ECLI:NL:RBONE:2013:BZ6900
Rechtbank Oost-Nederland
- Wraking
- M.C.G.J. van Well
- T.P.E.E. van Groeningen
- A.E.B. ter Heide
- Rechtspraak.nl
Wraking van rechters in strafzaak en toetsingscriteria
In deze zaak heeft verzoeker, die betrokken is bij een strafzaak, een wrakingsverzoek ingediend tegen de rechters mrs. C. van Linschoten, M.M.L.A.T. Doll en F.J.H. Hovens. Verzoeker stelt dat de rechters tijdens een regiezitting onterecht een zwaar toetsingscriterium hebben gehanteerd bij de afwijzing van zijn verzoeken om getuigen te horen en om onderzoekshandelingen te verrichten. De wrakingskamer van de rechtbank Oost-Nederland heeft het standpunt van verzoeker niet gevolgd en geoordeeld dat de rechters zich aan de wet hebben gehouden. De rechtbank heeft vastgesteld dat het wrakingsverzoek is ingediend op 27 februari 2013, na een regiezitting op 22 januari 2013 en een uitspraak op 24 januari 2013. Verzoeker heeft aangevoerd dat hij onvoldoende tijd had om zich voor te bereiden op de zitting, omdat het Openbaar Ministerie het dossier niet tijdig had toegestuurd. De rechtbank heeft deze stelling als niet onaannemelijk geacht, maar heeft desondanks geoordeeld dat het wrakingsverzoek ontvankelijk is.
De rechtbank heeft vervolgens de gronden van het wrakingsverzoek beoordeeld. Ten eerste heeft verzoeker aangevoerd dat de rechters onbegrijpelijke gronden hebben gehanteerd bij de afwijzing van zijn verzoeken.

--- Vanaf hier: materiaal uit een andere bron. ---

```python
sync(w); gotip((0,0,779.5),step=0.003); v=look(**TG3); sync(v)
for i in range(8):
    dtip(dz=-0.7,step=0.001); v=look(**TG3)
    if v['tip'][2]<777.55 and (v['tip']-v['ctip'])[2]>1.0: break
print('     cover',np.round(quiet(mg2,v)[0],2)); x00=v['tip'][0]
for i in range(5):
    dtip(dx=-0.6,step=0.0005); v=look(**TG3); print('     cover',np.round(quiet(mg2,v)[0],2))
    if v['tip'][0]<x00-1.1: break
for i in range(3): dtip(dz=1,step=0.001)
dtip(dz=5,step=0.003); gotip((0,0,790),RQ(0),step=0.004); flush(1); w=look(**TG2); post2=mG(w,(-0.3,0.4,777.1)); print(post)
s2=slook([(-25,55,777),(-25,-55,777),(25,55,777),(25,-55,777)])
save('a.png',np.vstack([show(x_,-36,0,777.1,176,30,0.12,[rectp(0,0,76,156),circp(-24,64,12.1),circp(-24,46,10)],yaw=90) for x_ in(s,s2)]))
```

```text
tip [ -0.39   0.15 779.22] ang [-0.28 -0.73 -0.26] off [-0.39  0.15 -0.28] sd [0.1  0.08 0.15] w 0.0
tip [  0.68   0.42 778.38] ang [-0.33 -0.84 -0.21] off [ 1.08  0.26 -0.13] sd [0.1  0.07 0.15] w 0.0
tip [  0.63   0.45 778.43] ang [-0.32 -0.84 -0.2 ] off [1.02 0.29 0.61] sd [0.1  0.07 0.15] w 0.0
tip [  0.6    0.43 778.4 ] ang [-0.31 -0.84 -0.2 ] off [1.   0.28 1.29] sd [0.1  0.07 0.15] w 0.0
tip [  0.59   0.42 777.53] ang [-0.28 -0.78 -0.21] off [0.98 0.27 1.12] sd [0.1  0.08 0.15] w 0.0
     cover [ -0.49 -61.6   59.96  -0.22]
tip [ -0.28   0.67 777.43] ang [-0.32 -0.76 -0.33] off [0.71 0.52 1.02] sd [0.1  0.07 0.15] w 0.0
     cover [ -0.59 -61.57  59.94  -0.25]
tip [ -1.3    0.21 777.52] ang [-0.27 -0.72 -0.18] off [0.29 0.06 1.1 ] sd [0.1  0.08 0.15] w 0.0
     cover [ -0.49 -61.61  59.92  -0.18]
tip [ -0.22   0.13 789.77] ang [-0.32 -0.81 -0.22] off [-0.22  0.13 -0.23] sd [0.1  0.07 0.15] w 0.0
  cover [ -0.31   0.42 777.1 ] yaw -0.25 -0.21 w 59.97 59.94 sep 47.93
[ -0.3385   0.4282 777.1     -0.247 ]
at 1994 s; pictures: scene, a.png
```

De rechtbank heeft echter vastgesteld dat de rechters de algemene voorschriften hebben toegepast die gelden voor reguliere zittingen en dat het noodzakelijkheidscriterium op de juiste wijze is toegepast. Ten tweede heeft verzoeker gesteld dat de rechtbank de indruk heeft gewekt dat het er niet toe doet wat er naar voren wordt gebracht ten aanzien van een mogelijk strafmaatverweer. De rechtbank heeft deze stelling verworpen en geoordeeld dat de beslissing van de rechters niet onbegrijpelijk is en dat er geen aanwijzingen zijn voor vooringenomenheid.
Uiteindelijk heeft de wrakingskamer het verzoek tot wraking afgewezen, met de overweging dat de rechters op basis van de feiten en omstandigheden objectief onpartijdig zijn geweest. De beschikking is gegeven op 28 maart 2013 en er staat geen rechtsmiddel open tegen deze beslissing.